By Mary Agnes Carey, CQ HealthBeat Associate Editor

April 24, 2008 -- Facing criticism that they have not yet proven their worth in the Medicare prescription drug program, sponsors of so-called special needs plans said Thursday they are willing to give Congress more data to show how they provide additional services to beneficiaries with severe chronic medical conditions.

"I don't think you can set the bar high enough for us," John Mach, chief executive officer of Evercare, a special needs plan based in Minneapolis, said at a Capitol Hill briefing. Robb Cohen, chief government affairs officer for XL Health, based in Baltimore, concurred. "The industry at large absolutely supports that requirement," he said.

Medicare special needs plans were added to the private health plan side of Medicare under the 2003 Medicare overhaul law (PL 108-173) and account for much of the surge in overall Medicare Advantage enrollment since then.
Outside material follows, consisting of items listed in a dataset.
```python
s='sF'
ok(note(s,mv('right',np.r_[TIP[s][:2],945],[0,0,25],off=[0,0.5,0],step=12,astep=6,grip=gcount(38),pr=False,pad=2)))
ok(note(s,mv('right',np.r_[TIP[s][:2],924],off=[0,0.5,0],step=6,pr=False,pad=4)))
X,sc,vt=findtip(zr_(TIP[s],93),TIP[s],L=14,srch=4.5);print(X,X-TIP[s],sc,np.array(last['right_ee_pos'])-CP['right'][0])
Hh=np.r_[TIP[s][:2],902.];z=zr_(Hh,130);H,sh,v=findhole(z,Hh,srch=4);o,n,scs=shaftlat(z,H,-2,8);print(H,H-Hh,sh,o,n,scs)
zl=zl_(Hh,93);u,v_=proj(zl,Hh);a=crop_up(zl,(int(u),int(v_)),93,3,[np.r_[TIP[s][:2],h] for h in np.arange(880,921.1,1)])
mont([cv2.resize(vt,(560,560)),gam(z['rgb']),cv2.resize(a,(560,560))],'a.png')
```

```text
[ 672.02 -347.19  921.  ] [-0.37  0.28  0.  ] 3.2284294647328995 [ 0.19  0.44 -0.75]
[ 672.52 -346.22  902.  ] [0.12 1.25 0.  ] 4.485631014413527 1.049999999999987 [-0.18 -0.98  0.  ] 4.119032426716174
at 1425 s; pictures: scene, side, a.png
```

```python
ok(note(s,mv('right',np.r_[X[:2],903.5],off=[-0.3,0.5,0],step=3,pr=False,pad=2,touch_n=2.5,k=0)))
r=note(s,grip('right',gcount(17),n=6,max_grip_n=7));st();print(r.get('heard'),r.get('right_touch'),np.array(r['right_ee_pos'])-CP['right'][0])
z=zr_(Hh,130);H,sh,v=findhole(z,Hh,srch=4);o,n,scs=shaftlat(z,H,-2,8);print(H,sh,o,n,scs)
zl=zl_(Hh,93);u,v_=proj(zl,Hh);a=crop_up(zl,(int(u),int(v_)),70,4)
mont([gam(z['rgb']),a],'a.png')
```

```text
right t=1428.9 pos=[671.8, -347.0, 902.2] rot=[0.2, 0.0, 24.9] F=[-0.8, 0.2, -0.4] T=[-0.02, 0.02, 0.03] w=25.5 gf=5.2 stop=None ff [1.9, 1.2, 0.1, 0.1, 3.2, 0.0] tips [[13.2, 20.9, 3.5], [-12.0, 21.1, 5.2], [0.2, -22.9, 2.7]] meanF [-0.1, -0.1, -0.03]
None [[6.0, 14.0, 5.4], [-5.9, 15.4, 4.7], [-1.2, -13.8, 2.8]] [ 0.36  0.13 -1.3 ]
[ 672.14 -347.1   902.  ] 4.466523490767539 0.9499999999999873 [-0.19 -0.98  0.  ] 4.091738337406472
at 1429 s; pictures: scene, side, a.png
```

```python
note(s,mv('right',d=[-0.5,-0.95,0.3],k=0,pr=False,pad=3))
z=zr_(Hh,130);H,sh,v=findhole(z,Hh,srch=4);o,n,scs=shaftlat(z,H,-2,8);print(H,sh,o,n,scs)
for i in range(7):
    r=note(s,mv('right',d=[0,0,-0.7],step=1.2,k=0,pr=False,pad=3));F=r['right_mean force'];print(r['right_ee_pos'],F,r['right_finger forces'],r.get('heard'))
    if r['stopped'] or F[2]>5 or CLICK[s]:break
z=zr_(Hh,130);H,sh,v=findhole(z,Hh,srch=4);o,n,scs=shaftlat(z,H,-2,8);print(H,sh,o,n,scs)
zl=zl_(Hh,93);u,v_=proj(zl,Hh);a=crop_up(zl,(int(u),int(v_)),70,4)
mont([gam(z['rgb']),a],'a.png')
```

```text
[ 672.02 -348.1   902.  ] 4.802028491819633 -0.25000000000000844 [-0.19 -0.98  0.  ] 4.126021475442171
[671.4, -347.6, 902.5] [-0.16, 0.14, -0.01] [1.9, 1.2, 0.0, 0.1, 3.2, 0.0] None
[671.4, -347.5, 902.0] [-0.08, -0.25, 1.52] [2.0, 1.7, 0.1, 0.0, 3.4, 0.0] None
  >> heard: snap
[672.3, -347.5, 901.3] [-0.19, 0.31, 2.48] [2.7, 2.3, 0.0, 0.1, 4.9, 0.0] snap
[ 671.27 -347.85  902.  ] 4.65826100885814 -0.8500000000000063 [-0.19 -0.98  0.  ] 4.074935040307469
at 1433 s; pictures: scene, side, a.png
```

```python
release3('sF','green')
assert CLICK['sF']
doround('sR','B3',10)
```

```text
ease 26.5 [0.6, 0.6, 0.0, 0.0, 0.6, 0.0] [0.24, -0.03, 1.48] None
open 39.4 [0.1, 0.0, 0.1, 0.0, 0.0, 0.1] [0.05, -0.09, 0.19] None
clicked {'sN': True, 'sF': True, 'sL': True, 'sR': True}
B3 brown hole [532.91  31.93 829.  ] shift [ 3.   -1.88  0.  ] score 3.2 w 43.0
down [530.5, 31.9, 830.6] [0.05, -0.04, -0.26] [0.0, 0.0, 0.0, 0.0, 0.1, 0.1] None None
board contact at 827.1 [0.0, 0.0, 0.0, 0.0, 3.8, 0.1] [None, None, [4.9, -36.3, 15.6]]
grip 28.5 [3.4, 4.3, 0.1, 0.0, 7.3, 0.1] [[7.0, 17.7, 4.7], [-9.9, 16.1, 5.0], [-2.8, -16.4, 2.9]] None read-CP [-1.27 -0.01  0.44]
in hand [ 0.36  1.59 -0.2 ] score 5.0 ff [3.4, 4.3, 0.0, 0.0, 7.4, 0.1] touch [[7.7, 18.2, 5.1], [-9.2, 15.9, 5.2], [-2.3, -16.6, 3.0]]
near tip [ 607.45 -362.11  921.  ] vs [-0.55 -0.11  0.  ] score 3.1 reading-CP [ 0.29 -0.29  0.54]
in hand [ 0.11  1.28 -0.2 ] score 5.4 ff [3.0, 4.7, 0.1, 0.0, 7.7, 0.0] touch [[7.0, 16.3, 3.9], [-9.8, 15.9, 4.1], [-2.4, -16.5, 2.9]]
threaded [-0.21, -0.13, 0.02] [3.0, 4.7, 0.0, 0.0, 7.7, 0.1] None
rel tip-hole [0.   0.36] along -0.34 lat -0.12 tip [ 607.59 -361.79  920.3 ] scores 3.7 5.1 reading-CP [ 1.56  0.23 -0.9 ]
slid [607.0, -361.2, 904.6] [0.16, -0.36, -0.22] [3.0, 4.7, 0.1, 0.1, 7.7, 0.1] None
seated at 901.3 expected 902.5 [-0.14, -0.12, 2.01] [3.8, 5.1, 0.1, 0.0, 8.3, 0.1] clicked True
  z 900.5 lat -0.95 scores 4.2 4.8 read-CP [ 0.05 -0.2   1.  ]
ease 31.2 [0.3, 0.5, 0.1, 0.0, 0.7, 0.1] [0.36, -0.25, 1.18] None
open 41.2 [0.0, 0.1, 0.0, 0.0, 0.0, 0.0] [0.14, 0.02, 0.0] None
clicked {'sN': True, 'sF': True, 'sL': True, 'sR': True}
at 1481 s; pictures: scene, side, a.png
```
Created to improve the quality and efficiency of care for Medicare's sickest and poorest enrollees, the plans haven't convinced some policy analysts that they are developing real expertise in managing care for Medicare's neediest enrollees in spite of the higher payment rates they receive.

In Medicare legislation (S 2499) President Bush signed into law in December, the plans, also known as SNPs, face a moratorium. The agreement bars the plans from expanding their service areas through Dec. 31, 2009, and prevents new special needs plans from entering the program until that time. As of 2007, more than 470 SNPs were operating in the Medicare program, serving more than one million enrollees, and more than 760 SNPs will be available in 2008, according to the Centers for Medicare and Medicaid Services. Proponents of special needs plans are hoping to get those restrictions lifted in Medicare legislation now being developed on Capitol Hill.

The plans serve "dual eligibles"—Medicare beneficiaries who qualify for both Medicare and Medicaid—Medicare beneficiaries with severe or disabling chronic conditions, and Medicare beneficiaries who live in nursing homes and other long-term care settings. Additional services the plans provide include dental and vision and benefits, reduced cost-sharing for prescription drugs, tailored case management, and other specialized services, according to America's Health Insurance Plans, a trade group representing health insurers.

At its December meeting, the Medicare Payment Advisory Commission approved several recommendations regarding SNPs, including that Congress extend the authority to limit SNP enrollment, now set to expire in December 2008, and that Congress should require the secretary of the Department of Health and Human Services to establish additional tailored performance measures for the plans and evaluate their performance on those measures every three years.